There's some discussion on this very issue in the context of
interfaces/abstract classes (yes, that again) here
http://kasparov.skife.org/blog-live/src/java/versioning-apr-almost.writeback
and here http://www.dehora.net/journal/2008/06/24/icompatible/.
Also in "Item 18: Prefer interfaces to abstract classes" of Joshua Bloch's
Effective Java (http://java.sun.com/docs/books/effective/), he extols the
virtues of interfaces over abstract classes. However, at the end he says:
{quote}
Once an interface is released and widely implemented, it is almost impossible
to change. You really must get it right the first time. If an interface
contains a minor flaw, it will irritate you and its users forever. If an
interface is severely deficient, it can doom an API. The best thing to do when
releasing a new interface is to have as many programmers as possible implement
the interface in as many ways as possible before the interface is frozen. This
will allow you to discover flaws while you can still correct them.
{quote}
So perhaps the developer API (which is "less public") is the place where it is
OK to introduce interfaces - if we feel there is a good case for them - so we
can get feedback on them by having different groups produce different
implementations before they are frozen by appearing in user javadocs.

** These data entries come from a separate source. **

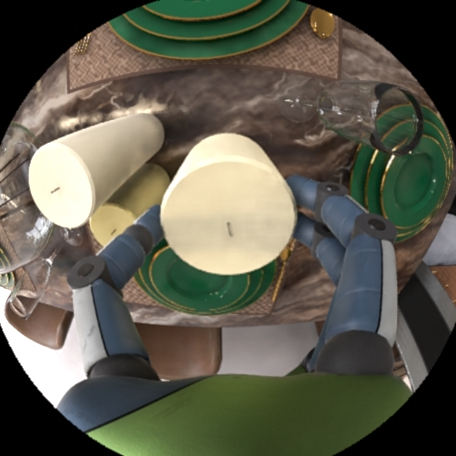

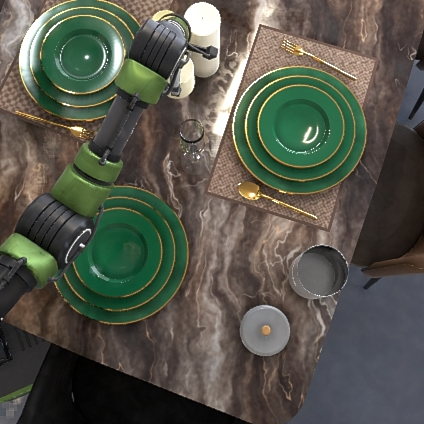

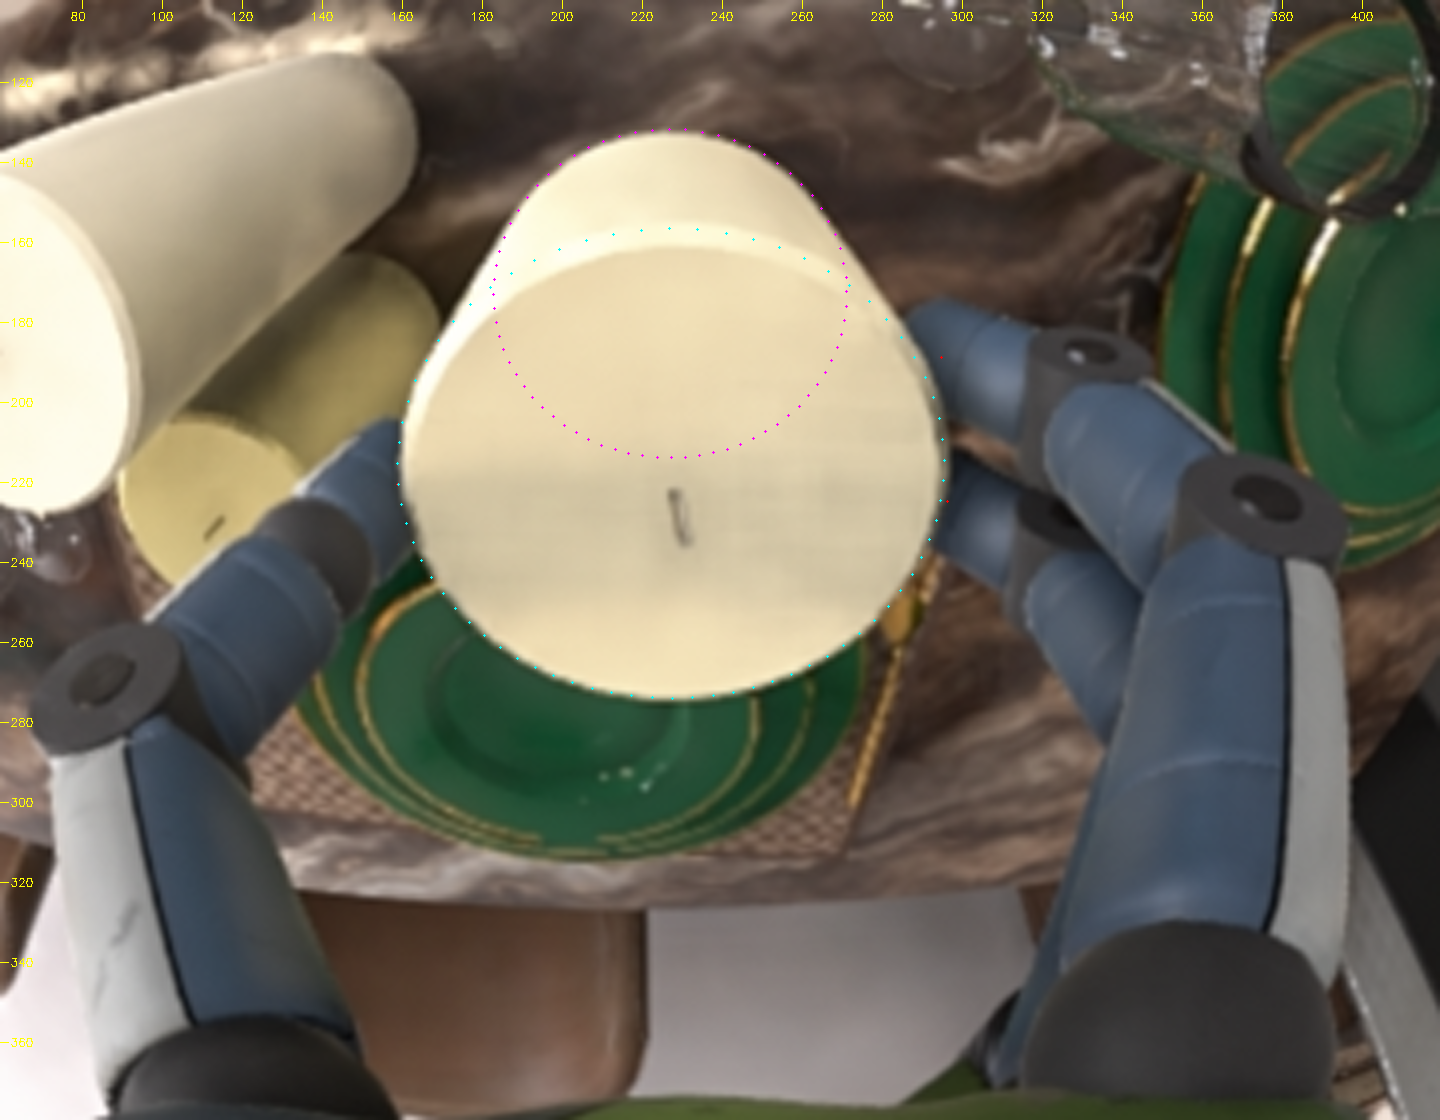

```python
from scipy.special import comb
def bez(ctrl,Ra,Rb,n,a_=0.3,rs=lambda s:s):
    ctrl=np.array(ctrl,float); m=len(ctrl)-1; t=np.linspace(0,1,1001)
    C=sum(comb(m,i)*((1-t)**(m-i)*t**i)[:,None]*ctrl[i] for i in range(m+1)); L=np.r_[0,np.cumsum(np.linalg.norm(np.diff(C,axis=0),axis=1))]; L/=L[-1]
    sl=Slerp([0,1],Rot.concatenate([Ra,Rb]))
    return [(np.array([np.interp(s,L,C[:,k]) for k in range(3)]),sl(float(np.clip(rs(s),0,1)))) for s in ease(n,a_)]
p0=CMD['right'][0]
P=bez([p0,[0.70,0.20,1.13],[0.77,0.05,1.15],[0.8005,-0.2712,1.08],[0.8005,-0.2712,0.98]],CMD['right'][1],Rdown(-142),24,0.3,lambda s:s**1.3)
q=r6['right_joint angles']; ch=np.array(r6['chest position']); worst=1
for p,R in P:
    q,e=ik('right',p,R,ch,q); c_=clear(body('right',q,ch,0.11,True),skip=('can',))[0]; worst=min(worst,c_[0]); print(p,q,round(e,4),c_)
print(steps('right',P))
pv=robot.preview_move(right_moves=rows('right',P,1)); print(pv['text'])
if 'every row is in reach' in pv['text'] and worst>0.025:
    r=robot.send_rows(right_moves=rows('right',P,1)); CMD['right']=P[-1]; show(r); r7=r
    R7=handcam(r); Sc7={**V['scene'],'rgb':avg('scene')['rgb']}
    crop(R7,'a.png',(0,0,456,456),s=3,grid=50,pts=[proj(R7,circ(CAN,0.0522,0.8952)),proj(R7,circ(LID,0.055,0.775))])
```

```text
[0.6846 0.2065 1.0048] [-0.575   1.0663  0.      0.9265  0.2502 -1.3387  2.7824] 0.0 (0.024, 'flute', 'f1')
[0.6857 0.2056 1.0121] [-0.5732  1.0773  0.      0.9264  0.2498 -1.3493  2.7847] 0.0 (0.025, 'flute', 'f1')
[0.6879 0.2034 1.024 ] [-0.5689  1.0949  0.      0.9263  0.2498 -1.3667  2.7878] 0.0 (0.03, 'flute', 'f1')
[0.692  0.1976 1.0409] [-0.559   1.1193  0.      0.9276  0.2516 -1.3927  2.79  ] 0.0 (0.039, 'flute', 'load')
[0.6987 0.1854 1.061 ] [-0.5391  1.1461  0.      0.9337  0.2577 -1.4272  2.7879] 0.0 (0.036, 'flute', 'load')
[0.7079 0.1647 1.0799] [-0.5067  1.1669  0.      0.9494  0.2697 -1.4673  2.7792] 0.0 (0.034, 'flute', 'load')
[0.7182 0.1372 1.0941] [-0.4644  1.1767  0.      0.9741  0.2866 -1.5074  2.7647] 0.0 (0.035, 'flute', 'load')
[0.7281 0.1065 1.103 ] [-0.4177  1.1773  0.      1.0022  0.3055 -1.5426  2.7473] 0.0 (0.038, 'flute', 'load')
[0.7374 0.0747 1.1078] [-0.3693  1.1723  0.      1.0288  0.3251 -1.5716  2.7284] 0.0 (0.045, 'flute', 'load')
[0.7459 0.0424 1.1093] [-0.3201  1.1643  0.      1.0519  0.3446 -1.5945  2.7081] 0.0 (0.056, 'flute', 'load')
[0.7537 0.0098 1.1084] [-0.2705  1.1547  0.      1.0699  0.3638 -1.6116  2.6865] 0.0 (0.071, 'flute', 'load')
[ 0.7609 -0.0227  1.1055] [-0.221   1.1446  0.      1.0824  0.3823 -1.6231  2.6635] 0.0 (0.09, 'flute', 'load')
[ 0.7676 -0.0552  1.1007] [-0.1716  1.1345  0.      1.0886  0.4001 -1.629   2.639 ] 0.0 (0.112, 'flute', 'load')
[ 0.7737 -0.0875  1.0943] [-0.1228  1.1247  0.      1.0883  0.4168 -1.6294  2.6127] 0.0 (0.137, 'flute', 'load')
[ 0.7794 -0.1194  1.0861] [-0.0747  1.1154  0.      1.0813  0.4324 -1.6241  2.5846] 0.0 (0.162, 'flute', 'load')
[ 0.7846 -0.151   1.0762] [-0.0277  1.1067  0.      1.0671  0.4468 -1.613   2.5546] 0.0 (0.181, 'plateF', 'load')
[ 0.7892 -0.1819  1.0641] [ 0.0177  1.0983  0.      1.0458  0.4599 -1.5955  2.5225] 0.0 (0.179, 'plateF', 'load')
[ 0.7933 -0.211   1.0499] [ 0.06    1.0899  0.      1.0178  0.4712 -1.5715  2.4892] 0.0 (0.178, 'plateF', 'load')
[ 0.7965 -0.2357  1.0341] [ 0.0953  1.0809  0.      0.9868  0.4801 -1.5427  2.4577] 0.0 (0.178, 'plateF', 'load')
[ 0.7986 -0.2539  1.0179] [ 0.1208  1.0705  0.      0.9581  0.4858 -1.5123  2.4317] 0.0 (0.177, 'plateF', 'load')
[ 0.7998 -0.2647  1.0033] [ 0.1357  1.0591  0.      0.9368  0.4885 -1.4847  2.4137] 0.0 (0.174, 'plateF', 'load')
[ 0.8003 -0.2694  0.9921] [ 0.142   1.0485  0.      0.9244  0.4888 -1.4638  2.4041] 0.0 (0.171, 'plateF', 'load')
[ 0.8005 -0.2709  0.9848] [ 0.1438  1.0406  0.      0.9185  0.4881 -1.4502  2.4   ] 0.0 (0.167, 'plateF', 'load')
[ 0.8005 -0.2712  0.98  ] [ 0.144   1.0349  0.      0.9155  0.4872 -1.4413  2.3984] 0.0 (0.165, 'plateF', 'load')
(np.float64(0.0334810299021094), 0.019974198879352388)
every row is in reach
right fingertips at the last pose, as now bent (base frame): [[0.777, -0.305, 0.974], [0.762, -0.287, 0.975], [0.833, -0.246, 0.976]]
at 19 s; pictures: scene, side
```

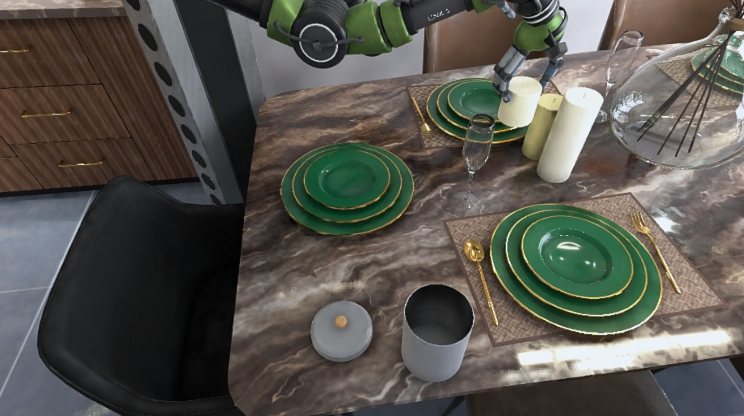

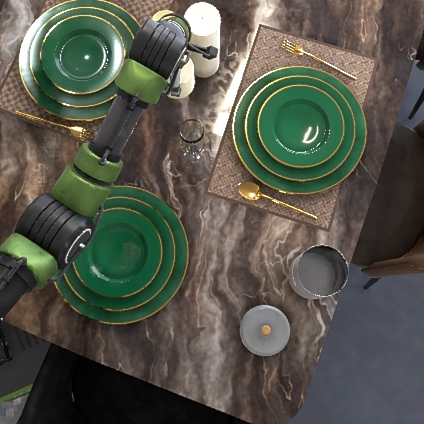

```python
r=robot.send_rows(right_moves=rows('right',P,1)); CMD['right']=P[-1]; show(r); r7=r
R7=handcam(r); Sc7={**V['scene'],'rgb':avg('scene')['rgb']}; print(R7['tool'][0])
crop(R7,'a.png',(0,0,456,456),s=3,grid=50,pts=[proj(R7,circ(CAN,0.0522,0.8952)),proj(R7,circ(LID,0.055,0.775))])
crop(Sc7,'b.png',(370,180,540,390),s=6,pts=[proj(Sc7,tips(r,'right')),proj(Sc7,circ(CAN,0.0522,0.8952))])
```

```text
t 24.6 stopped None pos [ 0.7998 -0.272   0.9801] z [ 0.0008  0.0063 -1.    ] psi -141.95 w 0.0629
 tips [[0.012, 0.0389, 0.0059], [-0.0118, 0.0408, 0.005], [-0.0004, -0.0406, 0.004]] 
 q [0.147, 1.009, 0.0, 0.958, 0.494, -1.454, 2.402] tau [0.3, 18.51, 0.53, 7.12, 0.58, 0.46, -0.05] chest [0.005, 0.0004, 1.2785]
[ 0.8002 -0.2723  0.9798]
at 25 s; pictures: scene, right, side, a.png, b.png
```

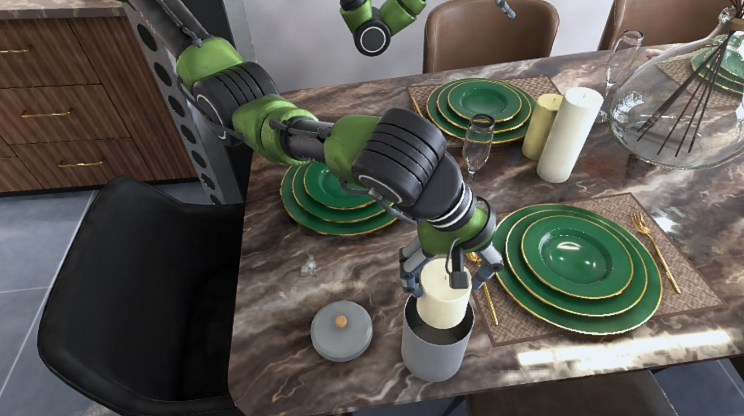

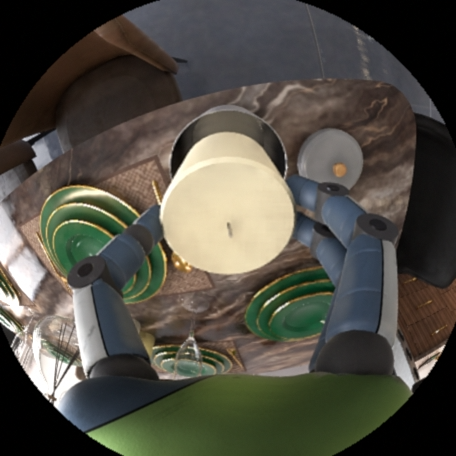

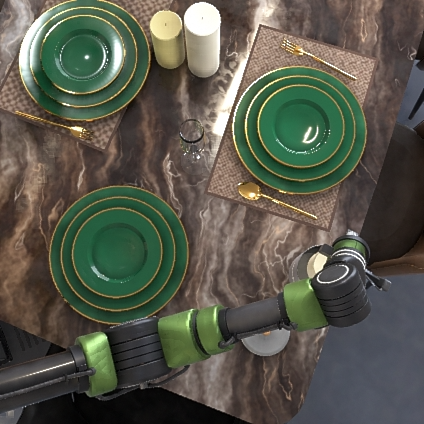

(According to Bloch, three implementations is enough:
http://lcsd05.cs.tamu.edu/slides/keynote.pdf)
> Create a public scheduler API
> -----------------------------
>
> Key: HADOOP-3822
> URL: https://issues.apache.org/jira/browse/HADOOP-3822
> Project: Hadoop Core
> Issue Type: Improvement
> Components: mapred
> Reporter: Tom White
> Fix For: 0.19.0
>
> Attachments: hadoop-3822.patch, hadoop-3822.sh
>
>
> The work in HADOOP-3412 provided an API to support pluggable schedulers.
> However implementations have to be in the org.apache.hadoop.mapred package,
> which is undesirable. The goal of this issue is to create a public API for
> scheduler writers to code against.